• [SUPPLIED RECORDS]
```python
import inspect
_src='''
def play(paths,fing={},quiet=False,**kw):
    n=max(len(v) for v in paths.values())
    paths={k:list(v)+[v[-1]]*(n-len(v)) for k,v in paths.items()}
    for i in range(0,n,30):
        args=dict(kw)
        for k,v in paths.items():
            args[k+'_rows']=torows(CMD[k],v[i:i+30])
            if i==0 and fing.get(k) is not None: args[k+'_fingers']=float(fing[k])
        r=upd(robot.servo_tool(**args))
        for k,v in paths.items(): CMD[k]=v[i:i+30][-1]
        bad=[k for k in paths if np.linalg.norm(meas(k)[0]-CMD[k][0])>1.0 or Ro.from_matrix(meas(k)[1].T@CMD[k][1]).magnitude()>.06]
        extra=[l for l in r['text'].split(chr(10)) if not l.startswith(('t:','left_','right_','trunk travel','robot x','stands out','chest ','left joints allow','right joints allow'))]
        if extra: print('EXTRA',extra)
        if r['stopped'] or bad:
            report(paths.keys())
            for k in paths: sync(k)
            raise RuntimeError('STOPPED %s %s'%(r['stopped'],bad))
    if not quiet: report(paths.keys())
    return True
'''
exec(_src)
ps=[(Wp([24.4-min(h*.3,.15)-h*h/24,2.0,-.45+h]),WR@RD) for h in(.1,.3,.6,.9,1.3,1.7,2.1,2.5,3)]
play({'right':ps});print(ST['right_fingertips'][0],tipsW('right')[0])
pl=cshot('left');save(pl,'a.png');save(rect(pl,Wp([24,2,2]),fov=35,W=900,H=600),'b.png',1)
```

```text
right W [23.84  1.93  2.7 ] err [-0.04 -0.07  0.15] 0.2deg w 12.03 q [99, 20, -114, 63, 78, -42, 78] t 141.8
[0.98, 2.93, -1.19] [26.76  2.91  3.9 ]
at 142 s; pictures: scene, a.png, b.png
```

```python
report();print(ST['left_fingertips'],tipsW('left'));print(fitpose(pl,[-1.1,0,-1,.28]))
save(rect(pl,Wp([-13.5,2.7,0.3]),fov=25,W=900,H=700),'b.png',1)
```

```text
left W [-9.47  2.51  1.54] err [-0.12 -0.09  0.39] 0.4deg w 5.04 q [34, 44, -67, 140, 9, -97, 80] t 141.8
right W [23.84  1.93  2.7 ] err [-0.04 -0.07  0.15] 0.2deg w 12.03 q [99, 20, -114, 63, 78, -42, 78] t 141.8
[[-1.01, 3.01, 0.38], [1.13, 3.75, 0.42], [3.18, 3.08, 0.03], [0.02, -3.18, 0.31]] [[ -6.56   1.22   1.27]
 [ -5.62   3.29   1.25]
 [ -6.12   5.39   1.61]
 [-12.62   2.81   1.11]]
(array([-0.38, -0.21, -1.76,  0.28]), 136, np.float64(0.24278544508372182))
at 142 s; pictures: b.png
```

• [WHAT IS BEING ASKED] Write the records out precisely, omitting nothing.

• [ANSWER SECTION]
```python
import inspect
_src='''
def play(paths,fing={},quiet=False,**kw):
    n=max(len(v) for v in paths.values())
    paths={k:list(v)+[v[-1]]*(n-len(v)) for k,v in paths.items()}
    for i in range(0,n,30):
        args=dict(kw)
        for k,v in paths.items():
            args[k+'_rows']=torows(CMD[k],v[i:i+30])
            if i==0 and fing.get(k) is not None: args[k+'_fingers']=float(fing[k])
        r=upd(robot.servo_tool(**args))
        for k,v in paths.items(): CMD[k]=v[i:i+30][-1]
        bad=[k for k in paths if np.linalg.norm(meas(k)[0]-CMD[k][0])>1.0 or Ro.from_matrix(meas(k)[1].T@CMD[k][1]).magnitude()>.06]
        extra=[l for l in r['text'].split(chr(10)) if not l.startswith(('t:','left_','right_','trunk travel','robot x','stands out','chest ','left joints allow','right joints allow'))]
        if extra: print('EXTRA',extra)
        if r['stopped'] or bad:
            report(paths.keys())
            for k in paths: sync(k)
            raise RuntimeError('STOPPED %s %s'%(r['stopped'],bad))
    if not quiet: report(paths.keys())
    return True
'''
exec(_src)
ps=[(Wp([24.4-min(h*.3,.15)-h*h/24,2.0,-.45+h]),WR@RD) for h in(.1,.3,.6,.9,1.3,1.7,2.1,2.5,3)]
play({'right':ps});print(ST['right_fingertips'][0],tipsW('right')[0])
pl=cshot('left');save(pl,'a.png');save(rect(pl,Wp([24,2,2]),fov=35,W=900,H=600),'b.png',1)
```

```text
right W [23.84  1.93  2.7 ] err [-0.04 -0.07  0.15] 0.2deg w 12.03 q [99, 20, -114, 63, 78, -42, 78] t 141.8
[0.98, 2.93, -1.19] [26.76  2.91  3.9 ]
at 142 s; pictures: scene, a.png, b.png
```

```python
report();print(ST['left_fingertips'],tipsW('left'));print(fitpose(pl,[-1.1,0,-1,.28]))
save(rect(pl,Wp([-13.5,2.7,0.3]),fov=25,W=900,H=700),'b.png',1)
```

```text
left W [-9.47  2.51  1.54] err [-0.12 -0.09  0.39] 0.4deg w 5.04 q [34, 44, -67, 140, 9, -97, 80] t 141.8
right W [23.84  1.93  2.7 ] err [-0.04 -0.07  0.15] 0.2deg w 12.03 q [99, 20, -114, 63, 78, -42, 78] t 141.8
[[-1.01, 3.01, 0.38], [1.13, 3.75, 0.42], [3.18, 3.08, 0.03], [0.02, -3.18, 0.31]] [[ -6.56   1.22   1.27]
 [ -5.62   3.29   1.25]
 [ -6.12   5.39   1.61]
 [-12.62   2.81   1.11]]
(array([-0.38, -0.21, -1.76,  0.28]), 136, np.float64(0.24278544508372182))
at 142 s; pictures: b.png
```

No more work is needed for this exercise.